Breathing can go wrong in the blink of an eye.
Do not misunderstand the stakes.
You are playing against The Jersey Devil.
And when The Devil’s stack is deep,
he’s gonna look you up.
Know The Jersey Devil’s tells.
The Jersey Devil has wings and ain’t afraid to flap ‘em.
The Jersey Devil may be a kangaroo…with wings.
It may be a kangaroo…with wings…and hooves.
That is telling you something indeed.
The Jersey Devil speaks a body language
no Rosetta Stone can help decipher.
How is your poker face?
The Jersey Devil isn’t human
so rarely uses props.
This is to your advantage.
You can bare your teeth
and really raise The Jersey Devil’s ire.
Bet before the flop, goddammit, but not too much
‘cause then you’re just looking for death.
It takes guts to carry out a blue bluff.
You know this.
Good human guts, pink and wet.
You know this.
But so does The Jersey Devil.
Tell a grand story with your bet and tell a bold story with your bluff and bluff your bet with your grand story and bet your bold story on your bluff.
Watch that cold river turn.
Keep one eye on the treetops.
Watch The Devil fly.

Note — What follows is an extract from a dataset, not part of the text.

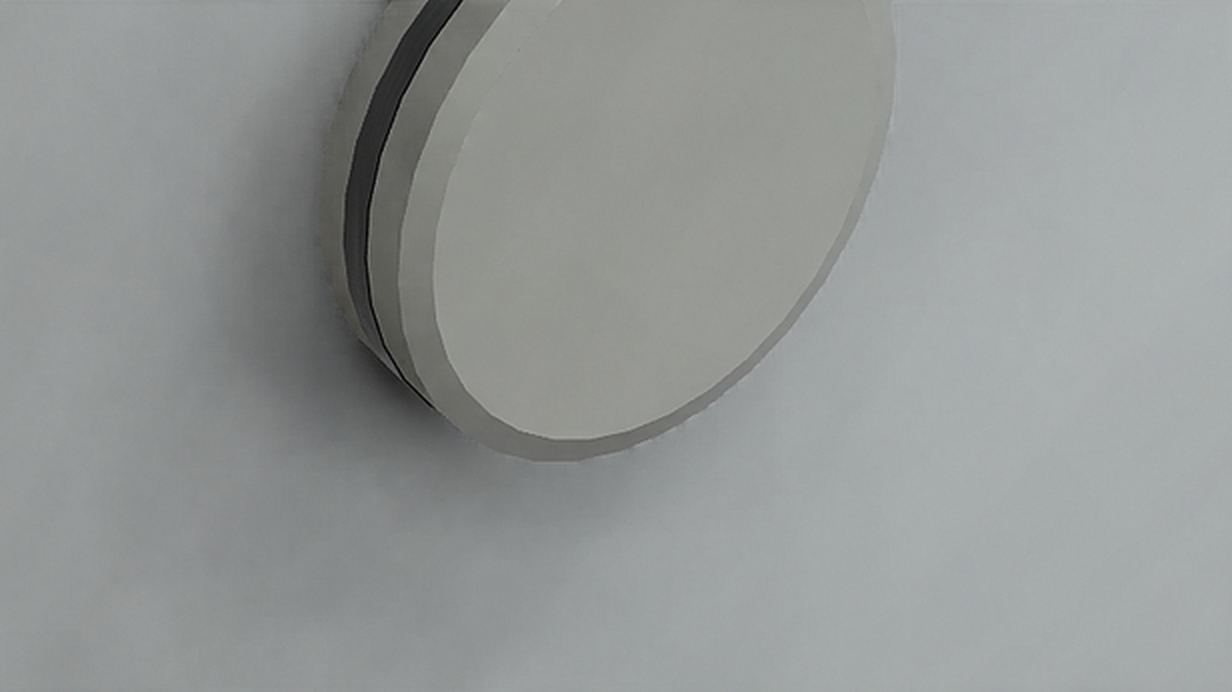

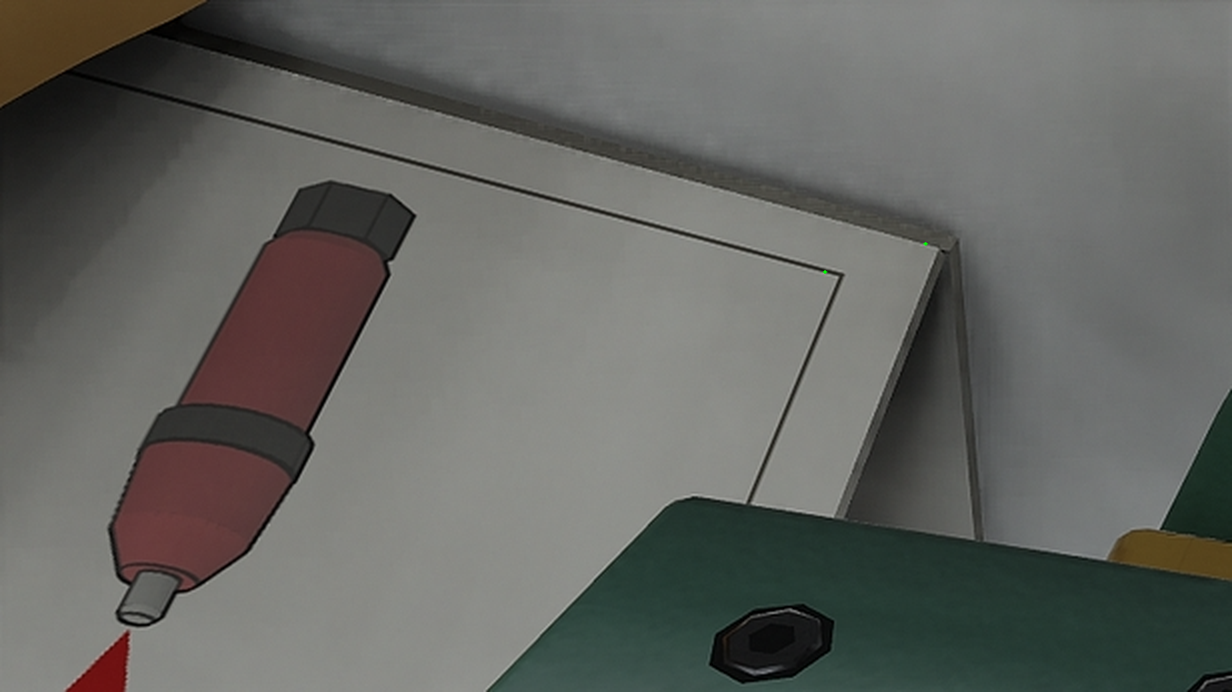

Or leap and flutter. Don’t hit on the turn. Know when to hold ‘em. Don’t flip on the flop. Know when to fold ‘em. Know when to calculate the odds of winning a particular hand and use this information to inform your play and know when to run away when you take all The Jersey Devil’s money when you’re sitting at the table and his winged, hooved kangaroo ass bites your fucking head off and slurps out your brain and laughs flips and flaps his sated behind back and back to the pine trees, to the quiet dank of home sweet home.